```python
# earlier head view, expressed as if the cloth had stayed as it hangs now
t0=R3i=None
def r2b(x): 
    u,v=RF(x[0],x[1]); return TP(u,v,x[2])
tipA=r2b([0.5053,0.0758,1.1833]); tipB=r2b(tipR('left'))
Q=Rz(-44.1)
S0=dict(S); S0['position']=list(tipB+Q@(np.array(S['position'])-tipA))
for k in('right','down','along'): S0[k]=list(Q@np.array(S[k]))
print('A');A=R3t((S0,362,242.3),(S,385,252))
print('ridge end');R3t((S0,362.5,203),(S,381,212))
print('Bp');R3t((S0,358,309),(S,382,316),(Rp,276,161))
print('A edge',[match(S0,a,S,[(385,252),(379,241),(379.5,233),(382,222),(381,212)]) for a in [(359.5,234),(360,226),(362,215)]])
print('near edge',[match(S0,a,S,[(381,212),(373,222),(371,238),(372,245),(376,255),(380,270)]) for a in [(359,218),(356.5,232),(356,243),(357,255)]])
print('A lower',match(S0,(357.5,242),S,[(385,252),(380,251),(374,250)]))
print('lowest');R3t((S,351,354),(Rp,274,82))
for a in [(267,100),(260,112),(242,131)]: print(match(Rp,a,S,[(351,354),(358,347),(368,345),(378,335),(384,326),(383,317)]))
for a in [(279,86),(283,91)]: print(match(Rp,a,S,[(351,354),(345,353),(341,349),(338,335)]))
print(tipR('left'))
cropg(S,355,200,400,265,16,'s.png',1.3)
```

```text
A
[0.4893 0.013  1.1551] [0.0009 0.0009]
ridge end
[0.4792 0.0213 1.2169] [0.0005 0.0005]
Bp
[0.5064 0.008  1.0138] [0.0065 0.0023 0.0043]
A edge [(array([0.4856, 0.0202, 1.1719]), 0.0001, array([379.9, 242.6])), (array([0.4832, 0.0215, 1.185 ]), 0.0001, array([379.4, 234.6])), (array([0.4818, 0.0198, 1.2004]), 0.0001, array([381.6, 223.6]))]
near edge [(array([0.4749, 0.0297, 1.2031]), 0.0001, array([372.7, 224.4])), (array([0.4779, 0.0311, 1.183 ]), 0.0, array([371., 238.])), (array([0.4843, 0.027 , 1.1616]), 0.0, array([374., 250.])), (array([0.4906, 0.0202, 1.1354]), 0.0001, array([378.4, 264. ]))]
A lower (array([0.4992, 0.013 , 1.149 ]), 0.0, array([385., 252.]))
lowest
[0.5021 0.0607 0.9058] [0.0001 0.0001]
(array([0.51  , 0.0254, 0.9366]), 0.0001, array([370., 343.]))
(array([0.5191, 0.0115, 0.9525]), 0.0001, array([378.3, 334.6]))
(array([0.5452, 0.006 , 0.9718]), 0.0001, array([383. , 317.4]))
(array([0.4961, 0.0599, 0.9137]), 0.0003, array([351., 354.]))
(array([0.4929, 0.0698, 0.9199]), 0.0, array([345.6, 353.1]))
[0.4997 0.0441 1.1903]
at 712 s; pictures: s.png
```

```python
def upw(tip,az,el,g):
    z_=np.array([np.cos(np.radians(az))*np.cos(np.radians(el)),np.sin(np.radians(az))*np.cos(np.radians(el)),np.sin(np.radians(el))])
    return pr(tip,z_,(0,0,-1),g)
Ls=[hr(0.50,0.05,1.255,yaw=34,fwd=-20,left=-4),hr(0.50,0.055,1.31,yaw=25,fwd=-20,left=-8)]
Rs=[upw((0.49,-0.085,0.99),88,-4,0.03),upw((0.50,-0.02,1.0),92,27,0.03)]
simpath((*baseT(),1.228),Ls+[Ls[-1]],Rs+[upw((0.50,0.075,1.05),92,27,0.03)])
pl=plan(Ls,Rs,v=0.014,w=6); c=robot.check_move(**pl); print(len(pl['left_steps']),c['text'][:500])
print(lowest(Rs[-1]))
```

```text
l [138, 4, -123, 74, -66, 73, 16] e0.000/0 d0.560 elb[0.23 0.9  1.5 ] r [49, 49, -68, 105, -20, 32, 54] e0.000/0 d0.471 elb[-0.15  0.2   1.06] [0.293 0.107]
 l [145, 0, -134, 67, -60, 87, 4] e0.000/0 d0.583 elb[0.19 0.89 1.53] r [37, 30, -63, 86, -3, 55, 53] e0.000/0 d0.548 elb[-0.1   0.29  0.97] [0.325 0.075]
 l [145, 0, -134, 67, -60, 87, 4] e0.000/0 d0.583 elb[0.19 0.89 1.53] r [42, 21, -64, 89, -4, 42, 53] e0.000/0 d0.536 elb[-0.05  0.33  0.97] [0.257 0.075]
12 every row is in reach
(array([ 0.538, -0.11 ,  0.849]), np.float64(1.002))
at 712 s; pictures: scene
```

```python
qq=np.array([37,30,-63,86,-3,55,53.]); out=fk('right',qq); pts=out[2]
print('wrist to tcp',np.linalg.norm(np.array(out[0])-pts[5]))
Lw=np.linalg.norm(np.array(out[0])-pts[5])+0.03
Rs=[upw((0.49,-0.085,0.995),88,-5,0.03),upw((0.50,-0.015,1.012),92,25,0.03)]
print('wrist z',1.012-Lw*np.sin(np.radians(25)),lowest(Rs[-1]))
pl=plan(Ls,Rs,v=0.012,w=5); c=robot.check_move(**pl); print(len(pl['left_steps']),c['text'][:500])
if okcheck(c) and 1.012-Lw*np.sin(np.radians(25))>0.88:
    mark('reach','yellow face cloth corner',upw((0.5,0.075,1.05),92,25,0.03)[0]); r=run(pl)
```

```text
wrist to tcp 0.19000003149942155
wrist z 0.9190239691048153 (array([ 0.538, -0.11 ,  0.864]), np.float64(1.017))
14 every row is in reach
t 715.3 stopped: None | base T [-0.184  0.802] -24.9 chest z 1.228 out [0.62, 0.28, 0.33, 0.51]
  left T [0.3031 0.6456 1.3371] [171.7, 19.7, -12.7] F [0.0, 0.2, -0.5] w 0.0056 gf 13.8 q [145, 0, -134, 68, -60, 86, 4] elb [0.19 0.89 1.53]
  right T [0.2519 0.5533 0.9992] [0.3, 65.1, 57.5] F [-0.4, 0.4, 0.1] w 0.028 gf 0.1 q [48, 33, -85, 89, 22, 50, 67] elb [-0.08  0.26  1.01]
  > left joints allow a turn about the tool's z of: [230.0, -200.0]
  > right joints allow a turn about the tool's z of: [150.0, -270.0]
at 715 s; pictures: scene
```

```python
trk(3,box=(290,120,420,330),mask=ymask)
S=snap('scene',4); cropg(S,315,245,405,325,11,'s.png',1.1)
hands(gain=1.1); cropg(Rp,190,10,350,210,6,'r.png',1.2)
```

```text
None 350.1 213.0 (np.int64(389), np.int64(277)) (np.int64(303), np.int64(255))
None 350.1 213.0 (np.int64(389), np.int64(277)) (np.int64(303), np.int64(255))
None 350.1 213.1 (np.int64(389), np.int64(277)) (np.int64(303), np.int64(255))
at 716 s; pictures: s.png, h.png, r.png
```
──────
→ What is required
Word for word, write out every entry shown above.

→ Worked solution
```python
# earlier head view, expressed as if the cloth had stayed as it hangs now
t0=R3i=None
def r2b(x): 
    u,v=RF(x[0],x[1]); return TP(u,v,x[2])
tipA=r2b([0.5053,0.0758,1.1833]); tipB=r2b(tipR('left'))
Q=Rz(-44.1)
S0=dict(S); S0['position']=list(tipB+Q@(np.array(S['position'])-tipA))
for k in('right','down','along'): S0[k]=list(Q@np.array(S[k]))
print('A');A=R3t((S0,362,242.3),(S,385,252))
print('ridge end');R3t((S0,362.5,203),(S,381,212))
print('Bp');R3t((S0,358,309),(S,382,316),(Rp,276,161))
print('A edge',[match(S0,a,S,[(385,252),(379,241),(379.5,233),(382,222),(381,212)]) for a in [(359.5,234),(360,226),(362,215)]])
print('near edge',[match(S0,a,S,[(381,212),(373,222),(371,238),(372,245),(376,255),(380,270)]) for a in [(359,218),(356.5,232),(356,243),(357,255)]])
print('A lower',match(S0,(357.5,242),S,[(385,252),(380,251),(374,250)]))
print('lowest');R3t((S,351,354),(Rp,274,82))
for a in [(267,100),(260,112),(242,131)]: print(match(Rp,a,S,[(351,354),(358,347),(368,345),(378,335),(384,326),(383,317)]))
for a in [(279,86),(283,91)]: print(match(Rp,a,S,[(351,354),(345,353),(341,349),(338,335)]))
print(tipR('left'))
cropg(S,355,200,400,265,16,'s.png',1.3)
```

```text
A
[0.4893 0.013  1.1551] [0.0009 0.0009]
ridge end
[0.4792 0.0213 1.2169] [0.0005 0.0005]
Bp
[0.5064 0.008  1.0138] [0.0065 0.0023 0.0043]
A edge [(array([0.4856, 0.0202, 1.1719]), 0.0001, array([379.9, 242.6])), (array([0.4832, 0.0215, 1.185 ]), 0.0001, array([379.4, 234.6])), (array([0.4818, 0.0198, 1.2004]), 0.0001, array([381.6, 223.6]))]
near edge [(array([0.4749, 0.0297, 1.2031]), 0.0001, array([372.7, 224.4])), (array([0.4779, 0.0311, 1.183 ]), 0.0, array([371., 238.])), (array([0.4843, 0.027 , 1.1616]), 0.0, array([374., 250.])), (array([0.4906, 0.0202, 1.1354]), 0.0001, array([378.4, 264. ]))]
A lower (array([0.4992, 0.013 , 1.149 ]), 0.0, array([385., 252.]))
lowest
[0.5021 0.0607 0.9058] [0.0001 0.0001]
(array([0.51  , 0.0254, 0.9366]), 0.0001, array([370., 343.]))
(array([0.5191, 0.0115, 0.9525]), 0.0001, array([378.3, 334.6]))
(array([0.5452, 0.006 , 0.9718]), 0.0001, array([383. , 317.4]))
(array([0.4961, 0.0599, 0.9137]), 0.0003, array([351., 354.]))
(array([0.4929, 0.0698, 0.9199]), 0.0, array([345.6, 353.1]))
[0.4997 0.0441 1.1903]
at 712 s; pictures: s.png
```

```python
def upw(tip,az,el,g):
    z_=np.array([np.cos(np.radians(az))*np.cos(np.radians(el)),np.sin(np.radians(az))*np.cos(np.radians(el)),np.sin(np.radians(el))])
    return pr(tip,z_,(0,0,-1),g)
Ls=[hr(0.50,0.05,1.255,yaw=34,fwd=-20,left=-4),hr(0.50,0.055,1.31,yaw=25,fwd=-20,left=-8)]
Rs=[upw((0.49,-0.085,0.99),88,-4,0.03),upw((0.50,-0.02,1.0),92,27,0.03)]
simpath((*baseT(),1.228),Ls+[Ls[-1]],Rs+[upw((0.50,0.075,1.05),92,27,0.03)])
pl=plan(Ls,Rs,v=0.014,w=6); c=robot.check_move(**pl); print(len(pl['left_steps']),c['text'][:500])
print(lowest(Rs[-1]))
```

```text
l [138, 4, -123, 74, -66, 73, 16] e0.000/0 d0.560 elb[0.23 0.9  1.5 ] r [49, 49, -68, 105, -20, 32, 54] e0.000/0 d0.471 elb[-0.15  0.2   1.06] [0.293 0.107]
 l [145, 0, -134, 67, -60, 87, 4] e0.000/0 d0.583 elb[0.19 0.89 1.53] r [37, 30, -63, 86, -3, 55, 53] e0.000/0 d0.548 elb[-0.1   0.29  0.97] [0.325 0.075]
 l [145, 0, -134, 67, -60, 87, 4] e0.000/0 d0.583 elb[0.19 0.89 1.53] r [42, 21, -64, 89, -4, 42, 53] e0.000/0 d0.536 elb[-0.05  0.33  0.97] [0.257 0.075]
12 every row is in reach
(array([ 0.538, -0.11 ,  0.849]), np.float64(1.002))
at 712 s; pictures: scene
```

```python
qq=np.array([37,30,-63,86,-3,55,53.]); out=fk('right',qq); pts=out[2]
print('wrist to tcp',np.linalg.norm(np.array(out[0])-pts[5]))
Lw=np.linalg.norm(np.array(out[0])-pts[5])+0.03
Rs=[upw((0.49,-0.085,0.995),88,-5,0.03),upw((0.50,-0.015,1.012),92,25,0.03)]
print('wrist z',1.012-Lw*np.sin(np.radians(25)),lowest(Rs[-1]))
pl=plan(Ls,Rs,v=0.012,w=5); c=robot.check_move(**pl); print(len(pl['left_steps']),c['text'][:500])
if okcheck(c) and 1.012-Lw*np.sin(np.radians(25))>0.88:
    mark('reach','yellow face cloth corner',upw((0.5,0.075,1.05),92,25,0.03)[0]); r=run(pl)
```

```text
wrist to tcp 0.19000003149942155
wrist z 0.9190239691048153 (array([ 0.538, -0.11 ,  0.864]), np.float64(1.017))
14 every row is in reach
t 715.3 stopped: None | base T [-0.184  0.802] -24.9 chest z 1.228 out [0.62, 0.28, 0.33, 0.51]
  left T [0.3031 0.6456 1.3371] [171.7, 19.7, -12.7] F [0.0, 0.2, -0.5] w 0.0056 gf 13.8 q [145, 0, -134, 68, -60, 86, 4] elb [0.19 0.89 1.53]
  right T [0.2519 0.5533 0.9992] [0.3, 65.1, 57.5] F [-0.4, 0.4, 0.1] w 0.028 gf 0.1 q [48, 33, -85, 89, 22, 50, 67] elb [-0.08  0.26  1.01]
  > left joints allow a turn about the tool's z of: [230.0, -200.0]
  > right joints allow a turn about the tool's z of: [150.0, -270.0]
at 715 s; pictures: scene
```

```python
trk(3,box=(290,120,420,330),mask=ymask)
S=snap('scene',4); cropg(S,315,245,405,325,11,'s.png',1.1)
hands(gain=1.1); cropg(Rp,190,10,350,210,6,'r.png',1.2)
```

```text
None 350.1 213.0 (np.int64(389), np.int64(277)) (np.int64(303), np.int64(255))
None 350.1 213.0 (np.int64(389), np.int64(277)) (np.int64(303), np.int64(255))
None 350.1 213.1 (np.int64(389), np.int64(277)) (np.int64(303), np.int64(255))
at 716 s; pictures: s.png, h.png, r.png
```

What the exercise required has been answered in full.